Oui, mais il est trop tôt encore pour donner des précisions. Nous venons d’arriver. Nous ne sommes pas opposés au système de grille précédent, s’il est suffisamment rémunérateur. Le prix de base de la betterave doit être rémunéré par les activités de Tereos France, auquel s’ajoutent des dividendes issus de la diversification. C’est notre objectif. Nous allons travailler dessus.

Allez-vous présenter un plan stratégique dans les prochains mois ? Que contiendra-t-il ?

Nous venons de lancer un audit pour donner des lignes d’avenir à Tereos. Il y aura trois volets : financier, industriel et commercial. À la suite de cela, nous nous demanderons quelle est la meilleure voie pour assurer la pérennité et l’intégrité de la coopérative, ainsi que le meilleur revenu des coopérateurs. Le groupe Tereos est un outil collectif que l’on a reçu des générations précédentes et que l’on doit transmettre aux suivantes. Notre devoir est qu’il soit le plus compétitif possible au profit des exploitations agricoles. Nous devrions avoir les résultats de cet audit fin mars. Un compte rendu sera fait aux élus du conseil de surveillance et des conseils de région. Un plan stratégique sera dévoilé ensuite, mais il est trop tôt pour en parler tant que l’audit n’est pas terminé.

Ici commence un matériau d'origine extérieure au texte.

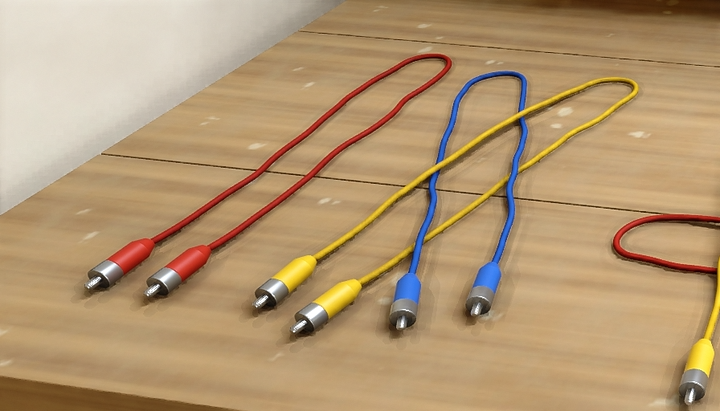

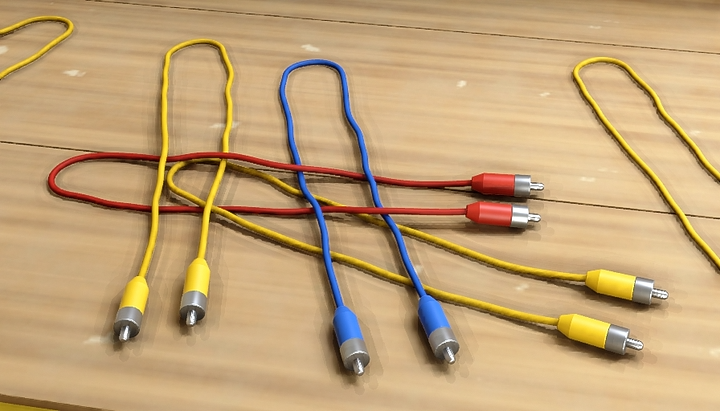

Quel bilan faites-vous de la campagne betteravière 2020 ?

Cela a été une campagne très difficile, en particulier dans certaines zones, où les rendements moyens ont atteint 35 tonnes/ha. Ces mauvais rendements ont une répercussion directe sur la rentabilité de Tereos France. Notre objectif initial de 18 millions de tonnes a été fortement révisé à la baisse. Pour 2021, nous partons sur un objectif de 18 millions de tonnes avec un maintien des surfaces. Les premiers contacts pour les précommandes de semences par les planteurs nous conduisent à être raisonnablement optimistes. Il y aura des ajustements de dernière minute entre semences traitées aux néonicotinoïdes ou non, en fonction du contenu de l’arrêté attendu pour fin janvier.